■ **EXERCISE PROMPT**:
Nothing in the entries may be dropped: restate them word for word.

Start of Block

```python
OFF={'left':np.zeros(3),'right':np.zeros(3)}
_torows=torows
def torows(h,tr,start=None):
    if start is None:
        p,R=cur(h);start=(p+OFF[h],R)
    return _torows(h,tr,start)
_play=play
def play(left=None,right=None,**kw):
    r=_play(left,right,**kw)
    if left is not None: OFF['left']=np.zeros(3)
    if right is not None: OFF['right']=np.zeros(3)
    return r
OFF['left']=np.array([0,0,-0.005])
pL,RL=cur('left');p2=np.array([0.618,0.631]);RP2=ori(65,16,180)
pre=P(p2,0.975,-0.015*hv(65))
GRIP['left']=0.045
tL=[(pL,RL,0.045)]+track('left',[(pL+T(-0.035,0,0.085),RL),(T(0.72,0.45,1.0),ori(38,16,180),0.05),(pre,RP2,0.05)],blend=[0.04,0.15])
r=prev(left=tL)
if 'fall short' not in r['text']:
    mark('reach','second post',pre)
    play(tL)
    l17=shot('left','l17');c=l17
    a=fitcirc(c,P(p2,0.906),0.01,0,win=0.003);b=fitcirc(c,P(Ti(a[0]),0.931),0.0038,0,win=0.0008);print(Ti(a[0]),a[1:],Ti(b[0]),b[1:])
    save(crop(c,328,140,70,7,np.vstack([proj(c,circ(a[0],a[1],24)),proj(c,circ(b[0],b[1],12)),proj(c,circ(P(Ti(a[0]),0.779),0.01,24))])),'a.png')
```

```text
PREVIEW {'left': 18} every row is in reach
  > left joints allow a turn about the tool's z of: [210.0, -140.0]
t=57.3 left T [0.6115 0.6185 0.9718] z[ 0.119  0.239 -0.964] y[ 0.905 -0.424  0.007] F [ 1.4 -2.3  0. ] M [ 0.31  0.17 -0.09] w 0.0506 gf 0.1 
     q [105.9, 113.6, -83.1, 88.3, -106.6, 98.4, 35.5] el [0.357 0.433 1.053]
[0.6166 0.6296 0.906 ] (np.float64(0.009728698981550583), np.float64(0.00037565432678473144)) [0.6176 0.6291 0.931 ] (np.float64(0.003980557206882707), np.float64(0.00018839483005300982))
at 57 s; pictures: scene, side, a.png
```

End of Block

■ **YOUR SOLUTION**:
```python
OFF={'left':np.zeros(3),'right':np.zeros(3)}
_torows=torows
def torows(h,tr,start=None):
    if start is None:
        p,R=cur(h);start=(p+OFF[h],R)
    return _torows(h,tr,start)
_play=play
def play(left=None,right=None,**kw):
    r=_play(left,right,**kw)
    if left is not None: OFF['left']=np.zeros(3)
    if right is not None: OFF['right']=np.zeros(3)
    return r
OFF['left']=np.array([0,0,-0.005])
pL,RL=cur('left');p2=np.array([0.618,0.631]);RP2=ori(65,16,180)
pre=P(p2,0.975,-0.015*hv(65))
GRIP['left']=0.045
tL=[(pL,RL,0.045)]+track('left',[(pL+T(-0.035,0,0.085),RL),(T(0.72,0.45,1.0),ori(38,16,180),0.05),(pre,RP2,0.05)],blend=[0.04,0.15])
r=prev(left=tL)
if 'fall short' not in r['text']:
    mark('reach','second post',pre)
    play(tL)
    l17=shot('left','l17');c=l17
    a=fitcirc(c,P(p2,0.906),0.01,0,win=0.003);b=fitcirc(c,P(Ti(a[0]),0.931),0.0038,0,win=0.0008);print(Ti(a[0]),a[1:],Ti(b[0]),b[1:])
    save(crop(c,328,140,70,7,np.vstack([proj(c,circ(a[0],a[1],24)),proj(c,circ(b[0],b[1],12)),proj(c,circ(P(Ti(a[0]),0.779),0.01,24))])),'a.png')
```

```text
PREVIEW {'left': 18} every row is in reach
  > left joints allow a turn about the tool's z of: [210.0, -140.0]
t=57.3 left T [0.6115 0.6185 0.9718] z[ 0.119  0.239 -0.964] y[ 0.905 -0.424  0.007] F [ 1.4 -2.3  0. ] M [ 0.31  0.17 -0.09] w 0.0506 gf 0.1 
     q [105.9, 113.6, -83.1, 88.3, -106.6, 98.4, 35.5] el [0.357 0.433 1.053]
[0.6166 0.6296 0.906 ] (np.float64(0.009728698981550583), np.float64(0.00037565432678473144)) [0.6176 0.6291 0.931 ] (np.float64(0.003980557206882707), np.float64(0.00018839483005300982))
at 57 s; pictures: scene, side, a.png
```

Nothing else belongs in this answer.